American writer (1940–1993)

Anne Spencer Lindbergh (October 2, 1940 – December 10, 1993) was an American writer, primarily of children's novels. She was a daughter of aviators/authors Charles Lindbergh and Anne Morrow Lindbergh.

== Biography ==
Anne Lindbergh was raised in Darien, Connecticut. After studying at Radcliffe College for three years, she moved to Paris to continue her education, studying at the Sorbonne. She met and married a fellow student there, Julien Feydy, who later became a political scientist and university professor. They had two children: a daughter Constance Feydy and a son Marek Sapieyevski. They later divorced.

She later married Jerzy Sapieyevski, a composer and conductor she met in Europe and with whom she moved to Washington. They also divorced. She was married to Noel Perrin, American essayist and a professor at Dartmouth College, at the time of her death. They lived together in Thetford Center, Vermont.

Anne Lindbergh wrote numerous books, most of them for children.

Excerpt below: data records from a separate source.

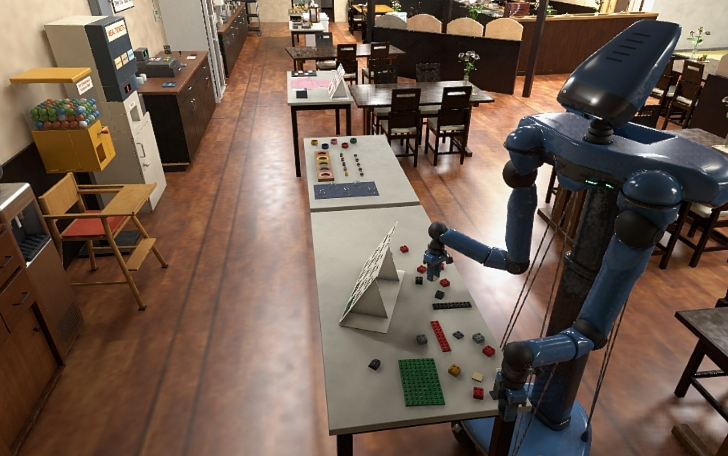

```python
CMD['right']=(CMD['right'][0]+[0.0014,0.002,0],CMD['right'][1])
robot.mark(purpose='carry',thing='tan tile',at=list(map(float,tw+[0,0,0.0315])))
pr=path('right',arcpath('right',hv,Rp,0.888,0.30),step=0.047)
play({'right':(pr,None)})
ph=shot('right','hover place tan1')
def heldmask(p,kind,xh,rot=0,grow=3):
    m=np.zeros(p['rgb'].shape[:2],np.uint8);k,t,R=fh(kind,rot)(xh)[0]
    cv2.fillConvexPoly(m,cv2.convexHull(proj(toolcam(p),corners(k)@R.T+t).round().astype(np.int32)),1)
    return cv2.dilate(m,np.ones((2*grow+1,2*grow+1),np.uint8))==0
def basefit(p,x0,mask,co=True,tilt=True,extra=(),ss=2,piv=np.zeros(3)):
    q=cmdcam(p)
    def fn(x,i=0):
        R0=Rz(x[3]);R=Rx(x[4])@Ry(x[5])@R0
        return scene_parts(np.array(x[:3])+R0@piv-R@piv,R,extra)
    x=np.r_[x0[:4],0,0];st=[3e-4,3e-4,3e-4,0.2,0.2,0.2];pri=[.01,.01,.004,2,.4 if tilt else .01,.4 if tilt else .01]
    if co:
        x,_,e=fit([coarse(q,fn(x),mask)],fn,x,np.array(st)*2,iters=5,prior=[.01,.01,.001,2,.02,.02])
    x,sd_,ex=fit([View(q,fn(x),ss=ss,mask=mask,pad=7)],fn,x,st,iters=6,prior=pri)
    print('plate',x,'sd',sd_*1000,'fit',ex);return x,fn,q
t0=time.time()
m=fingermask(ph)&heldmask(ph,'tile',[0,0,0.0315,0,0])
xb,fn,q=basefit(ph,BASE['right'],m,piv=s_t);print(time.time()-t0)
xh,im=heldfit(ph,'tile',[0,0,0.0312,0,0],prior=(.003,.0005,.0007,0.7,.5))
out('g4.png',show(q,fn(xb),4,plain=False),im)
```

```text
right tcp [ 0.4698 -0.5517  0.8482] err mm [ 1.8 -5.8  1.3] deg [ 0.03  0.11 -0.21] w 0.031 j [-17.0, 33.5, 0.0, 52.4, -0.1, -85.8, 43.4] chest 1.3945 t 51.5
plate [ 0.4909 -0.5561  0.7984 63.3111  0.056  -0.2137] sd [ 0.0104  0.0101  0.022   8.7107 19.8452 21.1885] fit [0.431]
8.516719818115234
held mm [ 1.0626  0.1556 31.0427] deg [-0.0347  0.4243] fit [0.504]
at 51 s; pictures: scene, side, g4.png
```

Anne Lindbergh died of cancer in 1993 at her home in Thetford Center, Vermont, at the age of 53.

== Personal life ==
Anne Lindbergh's eldest brother, Charles Augustus Lindbergh Jr., the first of six children born to Charles and Anne Lindbergh, died in the 1932 Lindbergh kidnapping — what many termed at the time "the crime of the century". Anne's other Lindbergh siblings are aquanaut Jon Lindbergh (1932–2021), Land Morrow Lindbergh (born 1937), conservationist Scott Lindbergh (born 1942), and Reeve Lindbergh (born 1945).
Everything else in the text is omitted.